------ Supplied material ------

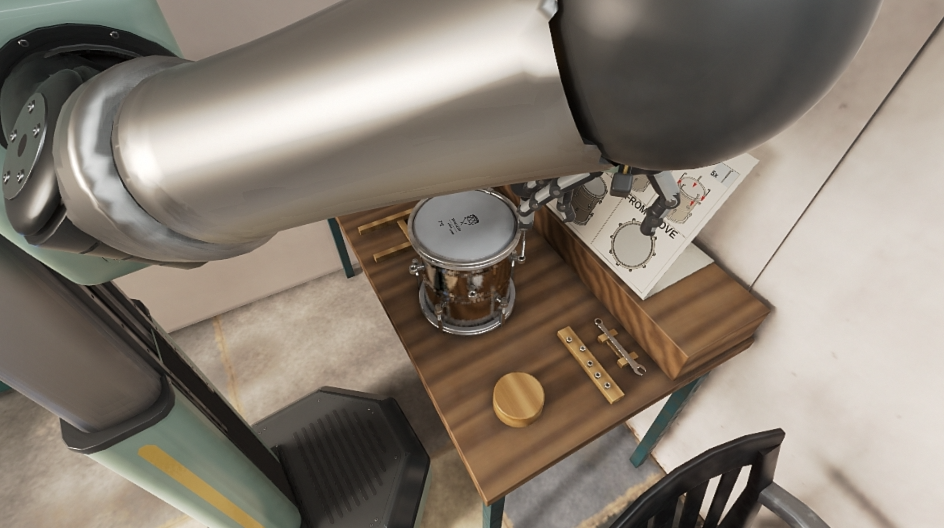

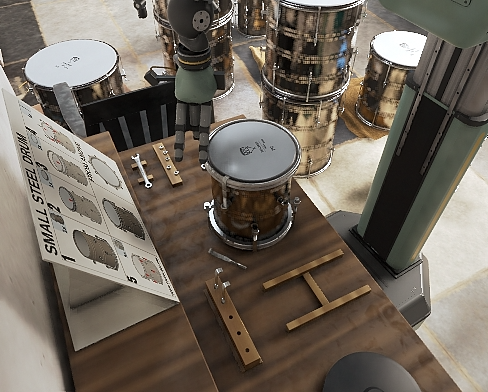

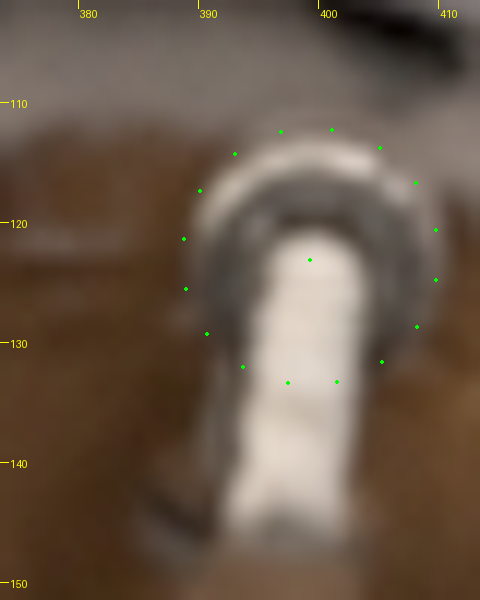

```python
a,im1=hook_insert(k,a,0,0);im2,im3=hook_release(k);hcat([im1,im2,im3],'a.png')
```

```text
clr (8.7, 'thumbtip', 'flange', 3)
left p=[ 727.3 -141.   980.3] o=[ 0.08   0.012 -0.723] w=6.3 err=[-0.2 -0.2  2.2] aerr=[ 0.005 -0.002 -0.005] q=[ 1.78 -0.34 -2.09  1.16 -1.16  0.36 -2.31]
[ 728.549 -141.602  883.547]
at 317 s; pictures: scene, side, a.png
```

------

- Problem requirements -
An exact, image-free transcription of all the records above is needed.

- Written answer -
```python
a,im1=hook_insert(k,a,0,0);im2,im3=hook_release(k);hcat([im1,im2,im3],'a.png')
```

```text
clr (8.7, 'thumbtip', 'flange', 3)
left p=[ 727.3 -141.   980.3] o=[ 0.08   0.012 -0.723] w=6.3 err=[-0.2 -0.2  2.2] aerr=[ 0.005 -0.002 -0.005] q=[ 1.78 -0.34 -2.09  1.16 -1.16  0.36 -2.31]
[ 728.549 -141.602  883.547]
at 317 s; pictures: scene, side, a.png
```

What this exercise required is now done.